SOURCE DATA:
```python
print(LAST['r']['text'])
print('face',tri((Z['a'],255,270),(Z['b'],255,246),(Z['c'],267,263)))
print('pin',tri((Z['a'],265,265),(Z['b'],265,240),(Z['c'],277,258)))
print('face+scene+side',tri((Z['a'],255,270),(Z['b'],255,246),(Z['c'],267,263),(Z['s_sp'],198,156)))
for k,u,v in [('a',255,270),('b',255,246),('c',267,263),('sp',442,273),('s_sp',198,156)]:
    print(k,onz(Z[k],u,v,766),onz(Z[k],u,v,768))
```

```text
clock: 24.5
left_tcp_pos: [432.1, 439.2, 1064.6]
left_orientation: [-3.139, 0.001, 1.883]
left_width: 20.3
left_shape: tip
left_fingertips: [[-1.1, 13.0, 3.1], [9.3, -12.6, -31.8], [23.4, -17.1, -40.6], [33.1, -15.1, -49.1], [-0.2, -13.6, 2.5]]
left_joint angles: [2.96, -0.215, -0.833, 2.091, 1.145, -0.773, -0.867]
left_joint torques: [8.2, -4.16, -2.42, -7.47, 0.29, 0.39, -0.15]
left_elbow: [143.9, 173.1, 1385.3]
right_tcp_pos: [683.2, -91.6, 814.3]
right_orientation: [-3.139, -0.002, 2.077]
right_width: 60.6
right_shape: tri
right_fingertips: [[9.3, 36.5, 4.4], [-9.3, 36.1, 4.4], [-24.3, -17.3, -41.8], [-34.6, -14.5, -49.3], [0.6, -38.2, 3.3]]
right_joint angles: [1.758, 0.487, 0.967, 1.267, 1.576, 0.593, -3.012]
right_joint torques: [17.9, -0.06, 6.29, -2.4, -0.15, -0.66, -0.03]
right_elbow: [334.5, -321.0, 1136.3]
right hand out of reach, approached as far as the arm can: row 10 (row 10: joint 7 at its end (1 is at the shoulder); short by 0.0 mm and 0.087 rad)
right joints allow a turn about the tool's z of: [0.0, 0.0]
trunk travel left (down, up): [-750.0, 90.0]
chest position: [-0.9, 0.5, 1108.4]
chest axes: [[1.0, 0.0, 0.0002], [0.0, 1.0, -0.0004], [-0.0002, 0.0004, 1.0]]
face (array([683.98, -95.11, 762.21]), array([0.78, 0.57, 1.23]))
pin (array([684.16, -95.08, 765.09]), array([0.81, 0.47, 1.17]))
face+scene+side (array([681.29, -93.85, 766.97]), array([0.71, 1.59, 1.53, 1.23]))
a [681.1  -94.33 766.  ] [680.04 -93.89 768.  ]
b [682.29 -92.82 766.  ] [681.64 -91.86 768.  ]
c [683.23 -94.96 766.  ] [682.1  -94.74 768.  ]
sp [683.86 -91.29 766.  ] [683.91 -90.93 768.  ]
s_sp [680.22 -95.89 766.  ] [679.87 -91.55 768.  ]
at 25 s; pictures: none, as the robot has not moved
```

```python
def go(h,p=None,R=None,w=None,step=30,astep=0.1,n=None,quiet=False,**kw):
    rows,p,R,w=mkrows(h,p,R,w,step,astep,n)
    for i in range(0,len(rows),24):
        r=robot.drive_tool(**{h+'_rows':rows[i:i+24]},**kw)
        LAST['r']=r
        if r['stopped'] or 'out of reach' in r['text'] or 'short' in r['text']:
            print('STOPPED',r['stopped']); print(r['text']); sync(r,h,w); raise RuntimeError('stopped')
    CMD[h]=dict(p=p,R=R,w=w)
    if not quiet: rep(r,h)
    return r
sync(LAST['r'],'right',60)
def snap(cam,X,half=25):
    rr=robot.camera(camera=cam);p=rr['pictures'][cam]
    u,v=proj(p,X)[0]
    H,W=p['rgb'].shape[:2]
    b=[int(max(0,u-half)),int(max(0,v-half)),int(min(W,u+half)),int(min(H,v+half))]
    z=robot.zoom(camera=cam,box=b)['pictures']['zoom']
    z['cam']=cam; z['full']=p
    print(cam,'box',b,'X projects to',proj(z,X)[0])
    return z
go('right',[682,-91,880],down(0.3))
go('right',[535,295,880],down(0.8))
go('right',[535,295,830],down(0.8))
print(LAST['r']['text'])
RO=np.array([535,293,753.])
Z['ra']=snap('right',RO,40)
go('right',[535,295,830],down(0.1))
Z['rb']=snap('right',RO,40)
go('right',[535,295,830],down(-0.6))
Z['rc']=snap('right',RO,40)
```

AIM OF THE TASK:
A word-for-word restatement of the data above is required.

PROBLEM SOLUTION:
```python
print(LAST['r']['text'])
print('face',tri((Z['a'],255,270),(Z['b'],255,246),(Z['c'],267,263)))
print('pin',tri((Z['a'],265,265),(Z['b'],265,240),(Z['c'],277,258)))
print('face+scene+side',tri((Z['a'],255,270),(Z['b'],255,246),(Z['c'],267,263),(Z['s_sp'],198,156)))
for k,u,v in [('a',255,270),('b',255,246),('c',267,263),('sp',442,273),('s_sp',198,156)]:
    print(k,onz(Z[k],u,v,766),onz(Z[k],u,v,768))
```

```text
clock: 24.5
left_tcp_pos: [432.1, 439.2, 1064.6]
left_orientation: [-3.139, 0.001, 1.883]
left_width: 20.3
left_shape: tip
left_fingertips: [[-1.1, 13.0, 3.1], [9.3, -12.6, -31.8], [23.4, -17.1, -40.6], [33.1, -15.1, -49.1], [-0.2, -13.6, 2.5]]
left_joint angles: [2.96, -0.215, -0.833, 2.091, 1.145, -0.773, -0.867]
left_joint torques: [8.2, -4.16, -2.42, -7.47, 0.29, 0.39, -0.15]
left_elbow: [143.9, 173.1, 1385.3]
right_tcp_pos: [683.2, -91.6, 814.3]
right_orientation: [-3.139, -0.002, 2.077]
right_width: 60.6
right_shape: tri
right_fingertips: [[9.3, 36.5, 4.4], [-9.3, 36.1, 4.4], [-24.3, -17.3, -41.8], [-34.6, -14.5, -49.3], [0.6, -38.2, 3.3]]
right_joint angles: [1.758, 0.487, 0.967, 1.267, 1.576, 0.593, -3.012]
right_joint torques: [17.9, -0.06, 6.29, -2.4, -0.15, -0.66, -0.03]
right_elbow: [334.5, -321.0, 1136.3]
right hand out of reach, approached as far as the arm can: row 10 (row 10: joint 7 at its end (1 is at the shoulder); short by 0.0 mm and 0.087 rad)
right joints allow a turn about the tool's z of: [0.0, 0.0]
trunk travel left (down, up): [-750.0, 90.0]
chest position: [-0.9, 0.5, 1108.4]
chest axes: [[1.0, 0.0, 0.0002], [0.0, 1.0, -0.0004], [-0.0002, 0.0004, 1.0]]
face (array([683.98, -95.11, 762.21]), array([0.78, 0.57, 1.23]))
pin (array([684.16, -95.08, 765.09]), array([0.81, 0.47, 1.17]))
face+scene+side (array([681.29, -93.85, 766.97]), array([0.71, 1.59, 1.53, 1.23]))
a [681.1  -94.33 766.  ] [680.04 -93.89 768.  ]
b [682.29 -92.82 766.  ] [681.64 -91.86 768.  ]
c [683.23 -94.96 766.  ] [682.1  -94.74 768.  ]
sp [683.86 -91.29 766.  ] [683.91 -90.93 768.  ]
s_sp [680.22 -95.89 766.  ] [679.87 -91.55 768.  ]
at 25 s; pictures: none, as the robot has not moved
```

```python
def go(h,p=None,R=None,w=None,step=30,astep=0.1,n=None,quiet=False,**kw):
    rows,p,R,w=mkrows(h,p,R,w,step,astep,n)
    for i in range(0,len(rows),24):
        r=robot.drive_tool(**{h+'_rows':rows[i:i+24]},**kw)
        LAST['r']=r
        if r['stopped'] or 'out of reach' in r['text'] or 'short' in r['text']:
            print('STOPPED',r['stopped']); print(r['text']); sync(r,h,w); raise RuntimeError('stopped')
    CMD[h]=dict(p=p,R=R,w=w)
    if not quiet: rep(r,h)
    return r
sync(LAST['r'],'right',60)
def snap(cam,X,half=25):
    rr=robot.camera(camera=cam);p=rr['pictures'][cam]
    u,v=proj(p,X)[0]
    H,W=p['rgb'].shape[:2]
    b=[int(max(0,u-half)),int(max(0,v-half)),int(min(W,u+half)),int(min(H,v+half))]
    z=robot.zoom(camera=cam,box=b)['pictures']['zoom']
    z['cam']=cam; z['full']=p
    print(cam,'box',b,'X projects to',proj(z,X)[0])
    return z
go('right',[682,-91,880],down(0.3))
go('right',[535,295,880],down(0.8))
go('right',[535,295,830],down(0.8))
print(LAST['r']['text'])
RO=np.array([535,293,753.])
Z['ra']=snap('right',RO,40)
go('right',[535,295,830],down(0.1))
Z['rb']=snap('right',RO,40)
go('right',[535,295,830],down(-0.6))
Z['rc']=snap('right',RO,40)
```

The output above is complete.